Magnetic Resonance Imaging (MRI)
Clinical care in thalassaemia major has improved dramatically over the last three decades, resulting in an impressive increase in survival rates and quality of life of patients living in countries where such clinical care is both available and affordable.
However, cardiac disease still constitutes one of the most frequent and serious iron-related complications. In fact, currently, it is estimated that cardiac complications, mainly associated with iron overload, are reported to cause 71% of the deaths in patients with thalassaemia major; once heart failure develops, the prognosis is usually poor. On the other hand, the cardiomyopathy may be reversible, if appropriate iron chelation treatment is provided early.
The measurement of the cardiac iron load has an extremely important role to play in the prognosis and monitoring of iron load and also provides a means to assess the effectiveness of the iron chelation treatment protocols. For many years, serum ferritin has been the most commonly used indirect method for body iron estimation. However, the interpretation of ferritin values may be complicated by a variety of conditions, and ferritin levels and liver iron concentration measured by biopsy may lack a consistent relationship.

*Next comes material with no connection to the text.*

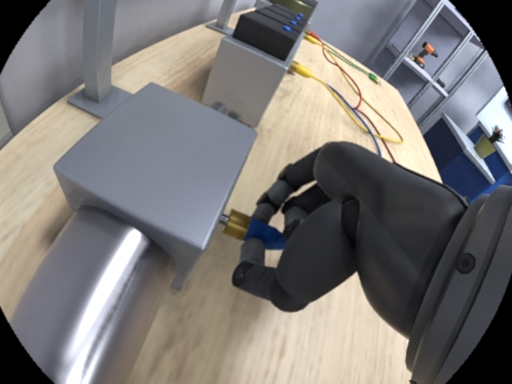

Now, the use of Magnetic Resonance Imaging (MRI) and more specifically of the T2* sequence is a software used for assessing cardiac iron, non-invasively, has now become the most widely available and validated method for iron overload to date.

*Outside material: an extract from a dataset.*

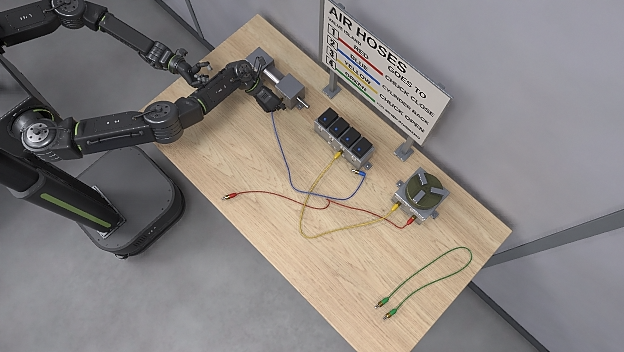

TIF, in its continuous quest (and vested interest) for providing the best possible care to patients with thalassaemia wherever, they may live, has undertaken the initiative to promote the installation and use of this technology in major hospitals and/or reference centres in ‘affected’ countries, so that patients with thalassaemia are referred to regularly for assessing the cardiac iron load and for evaluating the effectiveness of their iron chelation therapy protocols.